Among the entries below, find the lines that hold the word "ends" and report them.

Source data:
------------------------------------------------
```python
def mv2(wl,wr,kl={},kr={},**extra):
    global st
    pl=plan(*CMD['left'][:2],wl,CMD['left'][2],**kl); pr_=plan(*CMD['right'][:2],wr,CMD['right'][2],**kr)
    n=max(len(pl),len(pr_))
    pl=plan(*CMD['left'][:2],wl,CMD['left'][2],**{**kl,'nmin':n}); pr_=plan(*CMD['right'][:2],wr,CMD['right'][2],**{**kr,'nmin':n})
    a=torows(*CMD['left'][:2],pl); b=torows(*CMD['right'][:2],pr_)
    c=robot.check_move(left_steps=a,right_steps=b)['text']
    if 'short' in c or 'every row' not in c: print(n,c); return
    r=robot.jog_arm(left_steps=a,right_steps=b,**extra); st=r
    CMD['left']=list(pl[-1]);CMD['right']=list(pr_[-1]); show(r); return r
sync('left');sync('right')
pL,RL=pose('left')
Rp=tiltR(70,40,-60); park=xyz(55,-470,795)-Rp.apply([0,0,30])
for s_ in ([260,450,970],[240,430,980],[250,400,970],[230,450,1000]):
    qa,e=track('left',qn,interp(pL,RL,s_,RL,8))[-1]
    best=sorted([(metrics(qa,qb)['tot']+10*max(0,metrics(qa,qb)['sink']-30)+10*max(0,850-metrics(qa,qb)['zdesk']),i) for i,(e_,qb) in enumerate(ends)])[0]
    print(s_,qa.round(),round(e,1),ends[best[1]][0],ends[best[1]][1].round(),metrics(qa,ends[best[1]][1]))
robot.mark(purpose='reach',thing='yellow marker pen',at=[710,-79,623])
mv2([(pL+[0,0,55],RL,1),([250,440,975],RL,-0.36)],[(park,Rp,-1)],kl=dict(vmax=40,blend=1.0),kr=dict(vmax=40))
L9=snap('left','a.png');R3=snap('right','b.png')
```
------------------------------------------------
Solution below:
    best=sorted([(metrics(qa,qb)['tot']+10*max(0,metrics(qa,qb)['sink']-30)+10*max(0,850-metrics(qa,qb)['zdesk']),i) for i,(e_,qb) in enumerate(ends)])[0]
    print(s_,qa.round(),round(e,1),ends[best[1]][0],ends[best[1]][1].round(),metrics(qa,ends[best[1]][1]))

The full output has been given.